God asks Ezekiel, “Mortal, can these bones live?”
God proclaims an answer to God’s own question, declaring, “I am going to open your graves and bring you up from your graves, O my people!”
Jesus turns to Mary and Martha and tells them to “take away the stone” from Lazarus’ tomb.
And Jesus opens the grave of Lazarus and declares “Lazarus, come out!… Unbind him, and let him go.”
Restoration and hope are an outpouring of the love of God.
The word love shows up multiple times in the Gospel today. “Lord, he whom you love is ill,” and again, “Jesus loved Martha and her sister and Lazarus,” and the crowds when they see Jesus mourning the death of Lazarus, cry out “See how he [Jesus] loved him [Lazarus].”
Death in the midst of life and love is on full display in the Gospel.
“O mortal can these bones live?”
It is love by which God creates and sustains the cosmos
”O mortal can these bones live?”
It is love by which God continues calling and covenanting with humanity through our stumbling eons.
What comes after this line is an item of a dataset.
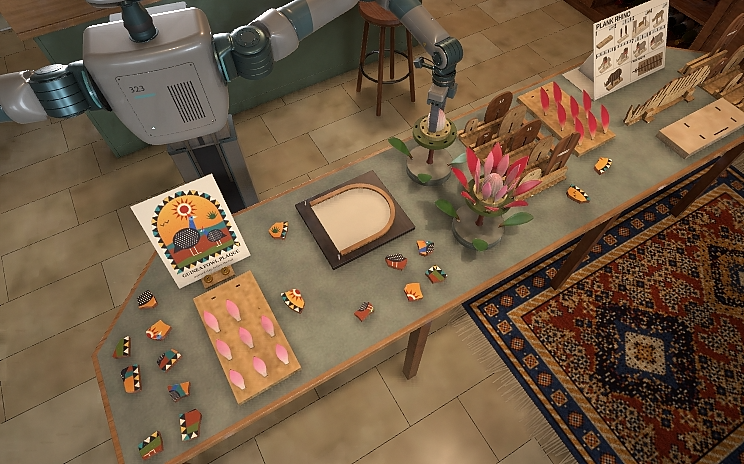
”O mortal can these bones live?”
It is love by which the eternal Word incarnates as Jesus to enter our fallen world.
”O mortal can these bones live?”
It is love by which God offers life, and life eternal, through Christ’s saving work in this world.
The Gospel today presents an interesting development on love and life and death as well.
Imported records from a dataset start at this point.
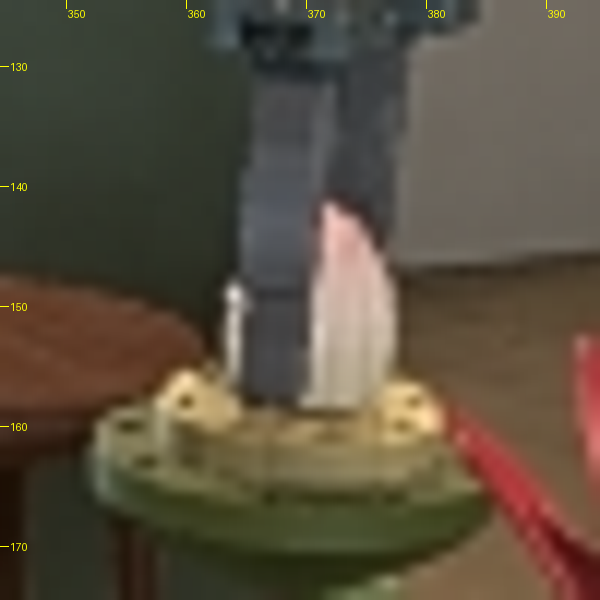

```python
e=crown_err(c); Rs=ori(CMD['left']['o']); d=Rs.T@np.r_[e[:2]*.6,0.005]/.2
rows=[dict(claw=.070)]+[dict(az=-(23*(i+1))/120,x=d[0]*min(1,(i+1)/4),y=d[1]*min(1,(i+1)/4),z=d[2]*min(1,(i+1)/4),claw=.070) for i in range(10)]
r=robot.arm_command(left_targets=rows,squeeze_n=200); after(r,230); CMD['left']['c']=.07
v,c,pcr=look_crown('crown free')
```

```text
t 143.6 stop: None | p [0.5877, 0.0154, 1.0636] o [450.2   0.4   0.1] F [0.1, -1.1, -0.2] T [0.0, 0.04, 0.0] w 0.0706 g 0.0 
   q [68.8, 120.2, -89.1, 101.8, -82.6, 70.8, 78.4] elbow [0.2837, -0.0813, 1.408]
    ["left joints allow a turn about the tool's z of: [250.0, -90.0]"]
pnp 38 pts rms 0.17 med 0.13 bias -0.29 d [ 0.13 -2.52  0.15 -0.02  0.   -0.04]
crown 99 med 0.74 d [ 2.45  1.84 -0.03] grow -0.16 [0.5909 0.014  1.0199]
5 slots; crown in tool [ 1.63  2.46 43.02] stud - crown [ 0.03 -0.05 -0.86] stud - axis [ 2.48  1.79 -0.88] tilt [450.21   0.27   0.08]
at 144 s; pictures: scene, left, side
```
The Gospel according to St. John is arranged into roughly two “books.” Raymond Brown, renowned New Testament scholar, refers to them as “The Book of Signs” and the "Book of Glory.”
The first half, the book of signs, is structured with 7 major accounts of Jesus’ miracles beginning with the wedding at Cana. These records focus on the divinity of Christ, and offer us a glimpse at the power of God active in the world through Him.
The 7th and final sign is the high point of the miracles - the raising of Lazarus from the dead.
This is the hinge point between the Book of Signs and the Book of Glory. Ironically, it is the very raising of a dead man to life that ultimately sends the religious authorities over the edge, who condemn Christ to death just a few verses later in 11:45-53.
It is, specifically, the bestowing of life that activates that power of death to mobilize so ferociously against Christ.
Life’s very Self comes into the world incarnate in Jesus Christ, and the world rejects Life.
“O mortal, can these bones live?”
As disciples of Christ, we take refuge and strength in knowing that life is given to us by the One we follow, Jesus Christ, as he declares, “I am resurrection and I am life.”
”O mortal, can these bones live?”
O mortal, can the despair and desolation of a fractured world be repaired?
O mortal, can the liberation of the oppressed, the impoverished, the outcast and foreigner be ultimately achieved?
O mortal, can there be life even in the midst of death?
The scriptures are replete with God’s saving actions in the midst of humanity’s folly and pain over and over again. On this fifth Sunday in Lent, we are invited to deeply reflect on the saving work of God in our lives. To root into the One who is LIfe and is Resurrection, Jesus Christ.
The one who walks with us, and loves us, and knows us, and calls us to be bearers of light and life in our world.
O mortal can these bones live?
The answer we receive today is:
Yes.
They can.
Amen.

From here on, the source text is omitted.